If this ruling requires the governmental body to release all or part of the requested information, the governmental body is responsible for taking the next step. Based on the statute, the attorney general expects that, within 10 calendar days of this ruling, the governmental body will do one of the following three things: 1) release the public records; 2) notify the requestor of the exact day, time, and place that copies of the records will be provided or that the records can be inspected; or 3) notify the requestor of the governmental body's intent to challenge this letter ruling in court. If the governmental body fails to do one of these three things within 10 calendar days of this ruling, then the requestor should report that failure to the attorney general's Open Government Hotline, toll free, at 877/673-6839. The requestor may also file a complaint with the district or county attorney. Id. 552.3215(e).

If this ruling requires or permits the governmental body to withhold all or some of the requested information, the requestor can appeal that decision by suing the governmental body. Id. 552.321(a); Texas Department of Public Safety v. Gilbreath, 842 S.W.2d 408,411 (Tex. App.--Austin 1992, no writ).

Please remember that under the Act the release of information triggers certain procedures for costs and charges to the requestor. If records are released in compliance with this ruling, be sure that all charges for the information are at or below the legal amounts. Questions or complaints about over-charging must be directed to the General Services Commission at 512/475-2497.

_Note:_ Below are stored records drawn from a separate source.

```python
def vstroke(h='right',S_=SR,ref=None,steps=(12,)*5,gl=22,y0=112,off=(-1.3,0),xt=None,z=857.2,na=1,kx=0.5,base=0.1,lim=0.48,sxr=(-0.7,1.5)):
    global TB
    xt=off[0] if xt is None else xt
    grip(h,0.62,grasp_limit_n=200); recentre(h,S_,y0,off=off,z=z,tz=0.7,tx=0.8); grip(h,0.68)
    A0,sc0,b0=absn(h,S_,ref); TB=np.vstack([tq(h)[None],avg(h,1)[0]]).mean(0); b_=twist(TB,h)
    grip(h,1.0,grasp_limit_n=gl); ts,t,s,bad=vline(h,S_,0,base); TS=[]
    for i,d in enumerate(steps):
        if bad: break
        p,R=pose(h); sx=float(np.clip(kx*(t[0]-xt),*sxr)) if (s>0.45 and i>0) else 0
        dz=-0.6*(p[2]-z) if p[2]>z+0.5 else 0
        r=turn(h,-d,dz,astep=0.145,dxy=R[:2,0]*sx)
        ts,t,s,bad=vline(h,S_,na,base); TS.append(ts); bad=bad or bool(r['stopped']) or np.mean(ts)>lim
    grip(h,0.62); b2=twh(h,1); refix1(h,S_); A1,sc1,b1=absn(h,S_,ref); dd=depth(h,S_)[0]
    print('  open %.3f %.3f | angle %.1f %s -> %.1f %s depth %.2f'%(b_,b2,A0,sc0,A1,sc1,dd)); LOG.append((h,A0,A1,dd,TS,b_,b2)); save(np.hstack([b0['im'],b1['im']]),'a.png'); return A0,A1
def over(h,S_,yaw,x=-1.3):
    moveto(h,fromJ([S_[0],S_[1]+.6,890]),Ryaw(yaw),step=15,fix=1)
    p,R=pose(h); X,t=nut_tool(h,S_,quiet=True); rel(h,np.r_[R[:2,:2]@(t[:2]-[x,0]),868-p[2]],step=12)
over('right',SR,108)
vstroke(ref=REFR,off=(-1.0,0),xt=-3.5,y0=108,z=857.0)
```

If the governmental body, the requestor, or any other person has questions or comments about this ruling, they may contact our office. Although there is no statutory deadline for contacting us, the attorney general prefers to receive any comments within 10 calendar days of the date of this ruling.


James W. Morris, III
Assistant Attorney General
Open Records Division


Ref: ID# 139135

Encl. Submitted documents

cc: Mr. Karl Stark
The Philadelphia Inquirer
P.O. Box 8263
Philadelphia, Pennsylvania 19101
(w/o enclosures)

Mr. Todd Lucksinger
Associate General Counsel
AMCARE Health Plans
2707 North Loop West, Suite 300
Houston, Texas 77008
(w/o enclosures)



1. AmCareco also addresses Schedules 4.13 and 4.14. The department informs us, however, that it is not in possession of those documents. AmCareco does not address the Stock Purchase Agreement between AmCareco, Independence Blue Cross, and AmeriHealth, Inc., which the department also has submitted.

2. The Restatement of Torts lists the following six factors as indicia of whether information constitutes a trade secret:

(1) the extent to which the information is known outside of [the company];

(2) the extent to which it is known by employees and other involved in [the company's] business;

(3) the extent of measures taken by [the company] to guard the secrecy of the information;

(4) the value of the information to [the company] and [its] competitors;

(5) the amount of effort or money expended by [the company] in developing the information;

(6) the ease or difficulty with which the information could be properly acquired or duplicated by others.